My brothers and I were encouraged to read voraciously, to think critically and to “go outside”—to always stay in tune with the world to understand how it was evolving. Dostoevsky, whose banned works my parents had secretly shared and discussed back in Hungary, was a particular lodestar.
I almost ended up pursuing a career in music. Between the ages of 16 and 18, I was heavily invested in drumming and seriously considered climbing the ladder of international courses and competitions. But I was ultimately drawn to technology. Its underlying logic, and seemingly endless potential, fascinated me.
Building an Open-Source Future
Eventually, I studied computer science at the University of Akron. There, I fell headfirst into open-source software and became “red-pilled” on the power of startups and entrepreneurship.
After college, I managed to raise some VC funding and founded my first company. That first venture taught me resilience; I discovered that building something from scratch was as much about endurance as it was about ingenuity. A second startup, focused on AI tooling built on a very early version of ChatGPT, showed me the power and potential of artificial intelligence and machine learning.
Then I discovered blockchain.
For me, blockchain was a revelation. Here was a technology that tied the various strands of my intellectual and professional journey together. A technology that could make centralized abuse of authority, of the kind my parents had fled from in Eastern Europe, impossible. A technology that could open up the benefits of finance to people all around the world.
I saw it as the ultimate open-source project. Crypto offered a new way to create value, one that didn’t rely on traditional, gate-kept VC funding models. Whereas conventional startups raised millions of dollars to develop proprietary products behind closed doors, crypto was open-source by nature. The code is available for anyone to use, fork and improve. Value isn’t captured through ad revenue or data mining but through the token itself. Users who contribute to the ecosystem are rewarded directly, creating a self-sustaining economy that grows as the network expands.
When I founded my current project, I considered applying to the venerable accelerator Y Combinator.
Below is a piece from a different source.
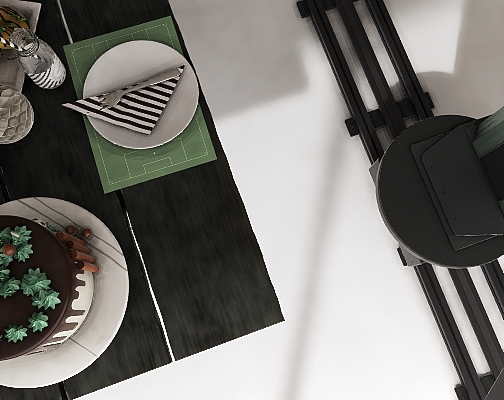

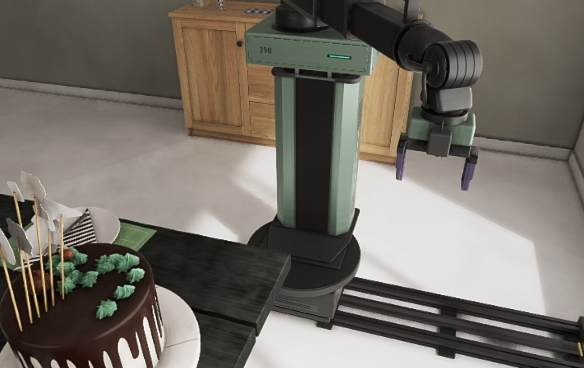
Instead, I joined the Avalanche ecosystem, drawn by its vision for a decentralized world and its technical approach to scalability.
In an important way, this brings me full circle, back to the values of independence and self-sufficiency my parents instilled in me. They left their homeland so that I could grow up in a place of opportunity and instilled in me their belief in the primacy of the individual. Now, I am continuing to drive that vision forward across the ever-expanding horizon of decentralized technology.
Steven Gates is CEO of Multisig Labs, the creator of GoGoPool, a decentralized staking protocol on Avalanche founded to simplify the process of launching and validating layer-one blockchains.